Se un terreno analogo ha scelto la stessa, già citata, Nannini, notiamo come un autore particolarmente "caldo" rispetto al passato sia senz'altro Sergio Endrigo (ben due brani in Hitalia), come conferma prontamente Shaloma Locomotiva (Labotron) dei bolognesi Saluti da Saturno (in verità uscito ancora in tempo per le targhe 2014, e in effetti nella cinquina finale): anche qui doppio Endrigo, e poi ancora Paoli ("Sassi"), Battisti e tanti ballabili, latinoamericani e romagnoli (Casadei, sì), in un'eterogeneità che si riverbera anche nei percorsi del disco (molto breve), di taglio per più versi post-moderno (o post-cantautoriale?), straniante e a tratti... post-caposseliano (e ridagli!).

Altro terreno sempre più frequentemente dissodato, da un po' di tempo in qua, è l'omaggio monografico. Fra un bel Modugno (Mirko Menna) e un bel Brassens (l'accoppiata Patrucco-Mirò), non a caso entrambi nella fatidica cinquina, l'ultimo trimestre (post-2014, come già avrete capito: per il Tenco il 2015 è iniziato il 1° settembre scorso) ci ha riservato almeno un paio di titoli degni di nota.
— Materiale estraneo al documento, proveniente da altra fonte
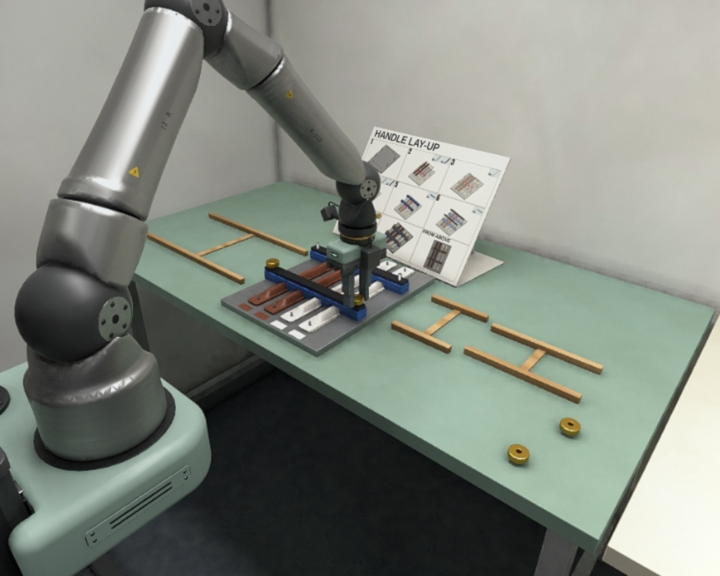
Il primo è Extra (Ala Bianca), il nuovo tributo reso a Léo Ferré dai romani Têtes de Bois, che col precedente Ferré, l'amore e la rivolta furono targa Tenco 2002. La selezione dei brani tocca qui icone come "Tango," "La mémoire et la mer," "C'est extra," "Heautontimorumenos" (da Baudelaire), tutte regolarmente tradotte in italiano, con la chicca di un inedito live del compianto Francesco Di Giacomo del BMS. Disco ricco di insenature e panorami affascinanti, talora inquietanti.
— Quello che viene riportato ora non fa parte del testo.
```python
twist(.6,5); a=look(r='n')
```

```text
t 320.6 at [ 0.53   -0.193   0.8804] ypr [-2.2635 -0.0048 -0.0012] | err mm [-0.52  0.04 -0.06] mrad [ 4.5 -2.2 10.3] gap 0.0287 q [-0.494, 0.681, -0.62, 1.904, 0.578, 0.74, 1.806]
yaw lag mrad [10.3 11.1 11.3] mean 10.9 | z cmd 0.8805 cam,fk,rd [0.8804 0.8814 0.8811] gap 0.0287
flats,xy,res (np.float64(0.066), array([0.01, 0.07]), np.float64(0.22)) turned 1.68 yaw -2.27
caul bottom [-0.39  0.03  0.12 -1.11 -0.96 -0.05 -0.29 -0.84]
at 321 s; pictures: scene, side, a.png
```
Chiudiamo con un'operazione forse persino bizzarra (strumentale, comunque, e come tale, regolamento del Tenco alla mano, non votabile) qual è quella che il pianista romano (di rigorosi studi classici, ma non solo) Arturo Stalteri ha voluto centrare in In sete altere (Felmay) su Franco Battiato (che non ha fatto mancare la propria benedizione). In prevalenza per pianoforte solo, vi trovano posto undici pagine del siciliano (come si sa non solo cantautore, specie in tempi remoti), svarianti da poche decine di secondi al quarto d'ora appena scarso di "L'Egitto prima delle piogge" (che fu Premio Stockhausen 1978 e viene qui proposto in una nuova, inedita versione). Fra le canzoni più note compaiono "L'oceano di silenzio," magistrale, "Centro di gravità permanente" e "Il vuoto." Livello altalenante ma operazione senz'altro degna di nota.

E ora l'appuntamento è per un eventuale (quanto improbabile) post-post...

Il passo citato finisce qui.